PN7161 Documentation covers quick start steps, I2C wiring, Raspberry Pi and ESP32 setup, Apple ECP differences, libraries, and troubleshooting for the ELECHOUSE PN7161 NFC RFID Module.
Quick Start
- Use the module as an I2C NFC controller with NCI 2.0 firmware.
- Wire SDA, SCL, IRQ, VEN, VDD, VANT, GND, and optional DWL to your host.
- For Raspberry Pi / Linux, use the same linux_libnfc-nci workflow used by PN7160.
- For ESP32 / Arduino IDE, follow the same I2C setup documents used for PN7160.
- If your target application needs Apple Wallet / Apple VAS / Apple ECP, use PN7161 instead of PN7160.
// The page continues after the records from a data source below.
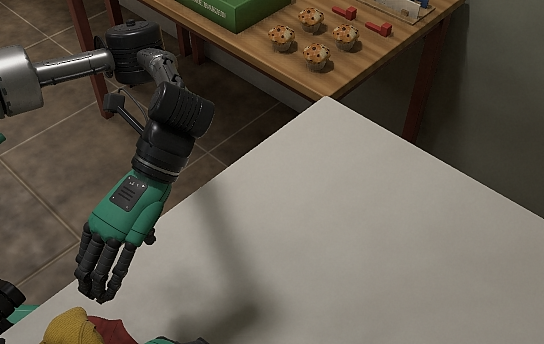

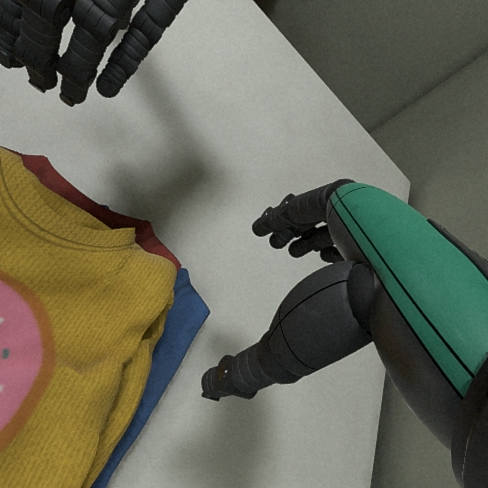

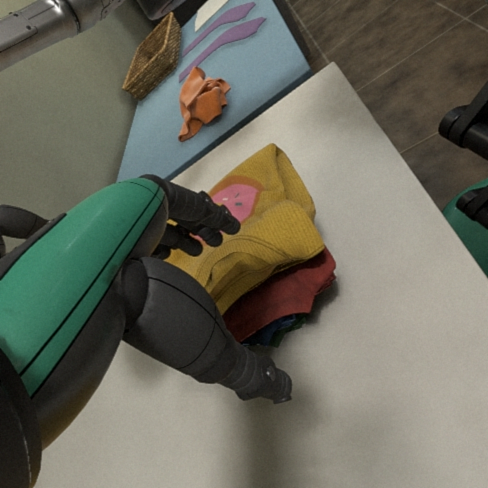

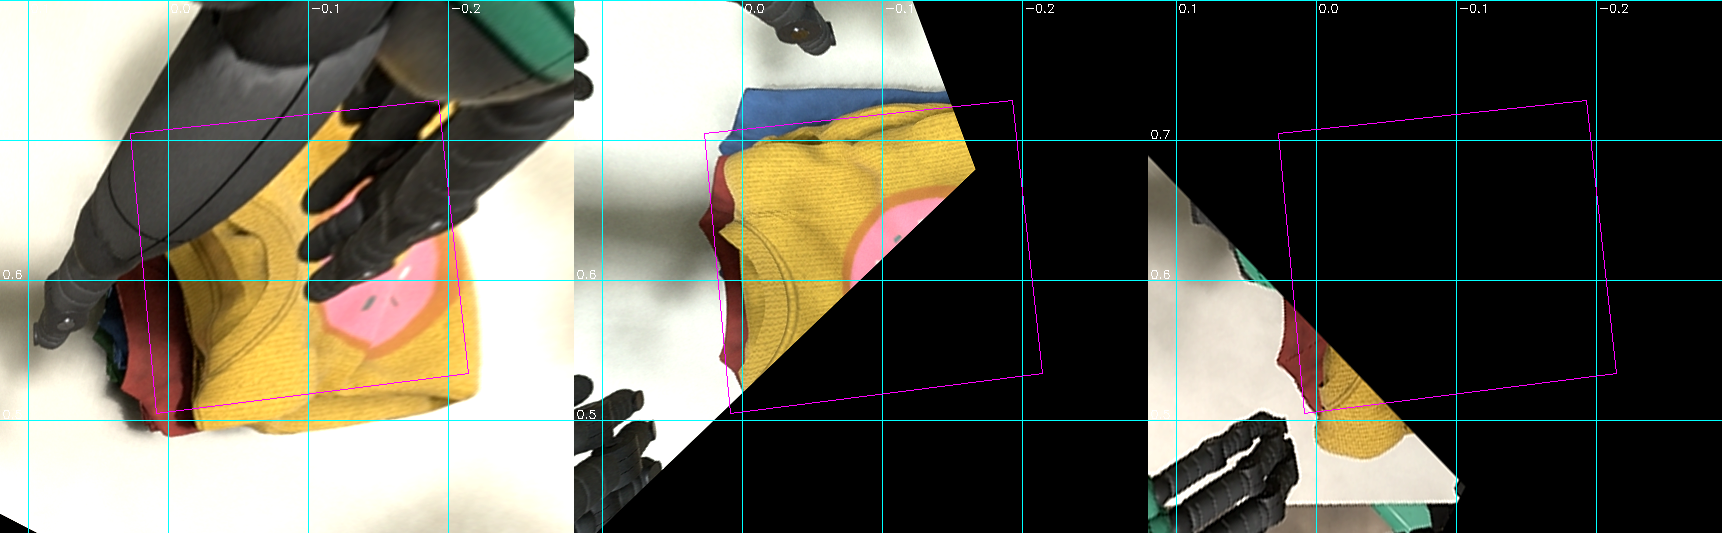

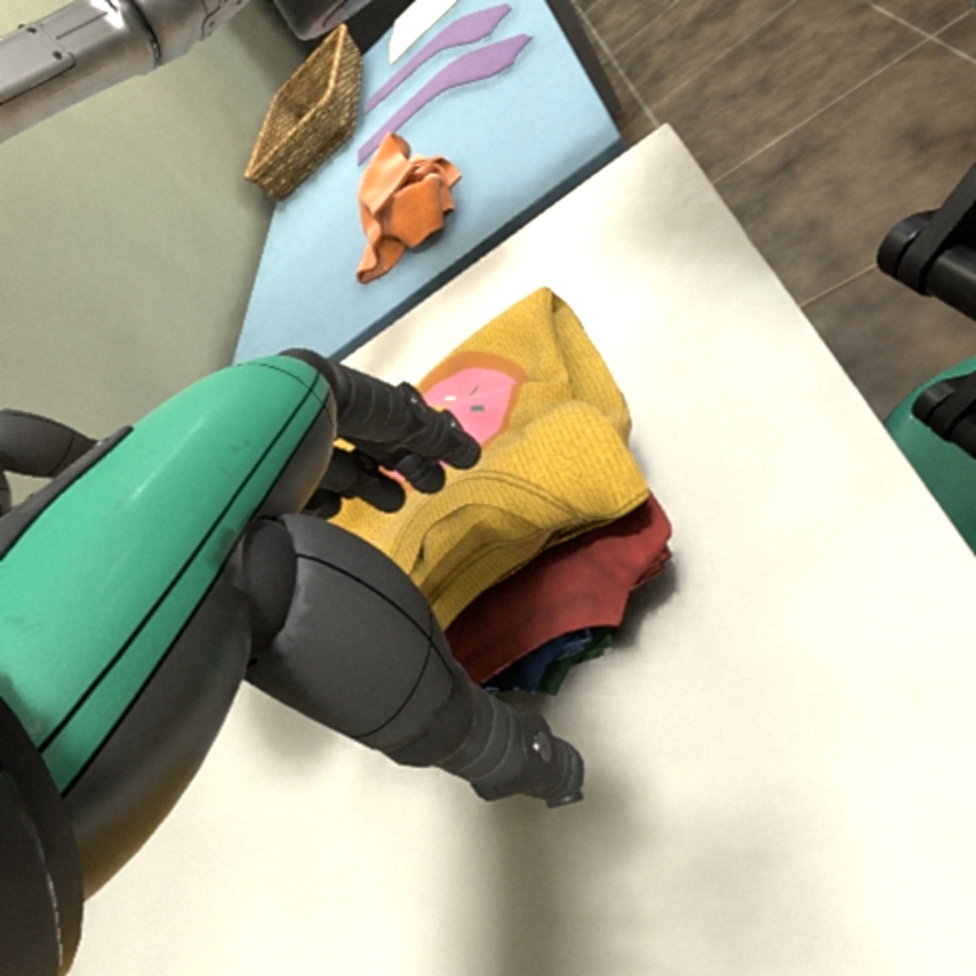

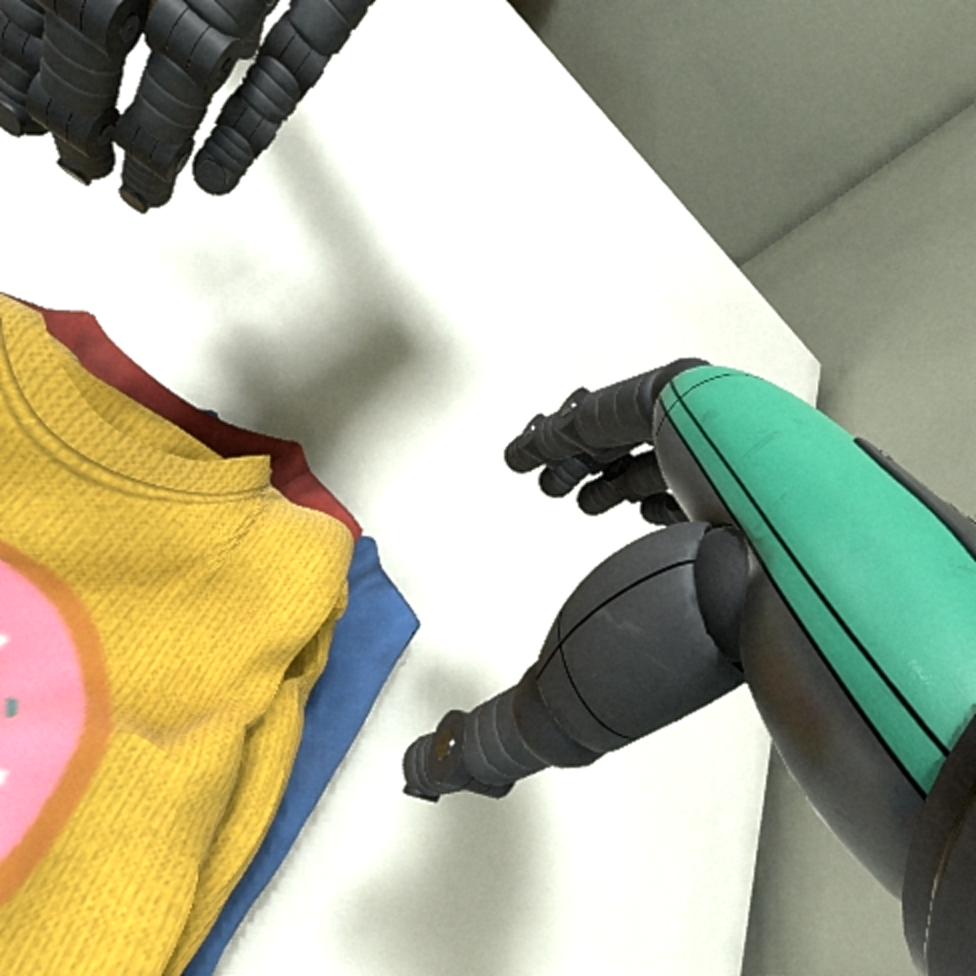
What Makes PN7161 Different?
| Feature | PN7161 | PN7160 |
|---|---|---|
| Apple ECP | Supported | Not supported |
| Apple Wallet / Apple VAS workflows | Compatible | Not the right choice |
| NCI 2.0 | Yes | Yes |
| I2C hardware footprint | Same | Same |
| Linux / Android driver model | Same family workflow | Same family workflow |
Pinout / Wiring Reference
PN7161 uses the same practical wiring model as PN7160.
| PN7161 Pin | Raspberry Pi 4 | Notes |
|---|---|---|
| SDA | Pin 3 (SDA) | I2C data |
| SCL | Pin 5 (SCL) | I2C clock |
| IRQ | Pin 16 / GPIO23 | Interrupt |
| VEN | Pin 18 / GPIO24 | Enable / reset control |
| VDD | Pin 1 / 3.3V | Logic supply |
| VANT | Pin 2 or 4 / 5V | Antenna supply |
| GND | Pin 6 / GND | Common ground |
| DWL | Pin 22 | Optional maintenance pin |
ESP32 Wiring
| PN7161 | ESP32 | Notes |
|---|---|---|
| DWL | GPIO19 | Control pin used in the guide |
| SDA | GPIO21 | I2C data |
| SCL | GPIO22 | I2C clock |
| IRQ | GPIO14 | Interrupt |
| VEN | GPIO13 | Enable / reset |
| VDD | 3V3 | Logic supply |
| GND | GND | Common ground |
| VANT | 5V | Antenna supply |
Supported Platforms
- Raspberry Pi
- Linux with
linux_libnfc-nci - ESP32 in Arduino IDE
- Android / embedded Linux systems
- Embedded applications that require Apple ECP support
Initialization Method
- Bring the module up exactly as you would a PN7160 I2C board.
- Enable I2C on the host and verify bus visibility.
- Install the Linux or Arduino-side software stack.
- Run a basic reader / polling test first.
- Only after baseline communication works should you move on to Apple-specific higher-level application flows.
Libraries and Drivers
- NXP linux_libnfc-nci
- Quick Guide (shared with PN7160/PN7161)
- ESP32 guide (shared workflow)
- I2C address setting guide
- Reference schematic PDF
I2C Address Options
The PN7161 family board uses the same address-selection approach documented for PN7160/PN7161 I2C boards. Supported 7-bit addresses are:
- 0x28
- 0x29
- 0x2A
- 0x2B
Example Workflow
# Raspberry Pi / Linux baseline workflow
sudo raspi-config
# enable I2C
ls /dev/i2c*
git clone https://github.com/NXPNFCLinux/linux_libnfc-nci.git -b NCI2.0_PN7160
cd linux_libnfc-nci
./bootstrap
./configure
make
sudo make install
export LD_LIBRARY_PATH=/usr/local/lib
nfcDemoApp poll
Common Errors
- Apple use case expected, but PN7160 hardware used: switch to PN7161 if Apple ECP is required.
- No board response: verify I2C, IRQ, VEN, power rails, and device address.
- Linux driver starts but no tags are detected: re-check config file transport / device node settings.
- ESP32 example does not respond: confirm pin mapping and supply rails for both VDD and VANT.
Troubleshooting
- First validate plain NFC polling before debugging Apple-specific application layers.
- Use the same bring-up checklist as PN7160 because the hardware platform is intentionally close.
- If multiple boards share the bus, confirm address resistor settings and bus pull-up health.
Version Differences
- PN7161 is the enhanced PN7160-family option that adds Apple ECP support.
- For non-Apple NFC reading / writing use cases, PN7160 may be sufficient and lower cost.
Update History
- 2026-04-05: First public PN7161 documentation page published.
- Reference basis: shared ELECHOUSE I2C quick-start documents plus the PN7161 product page technical notes.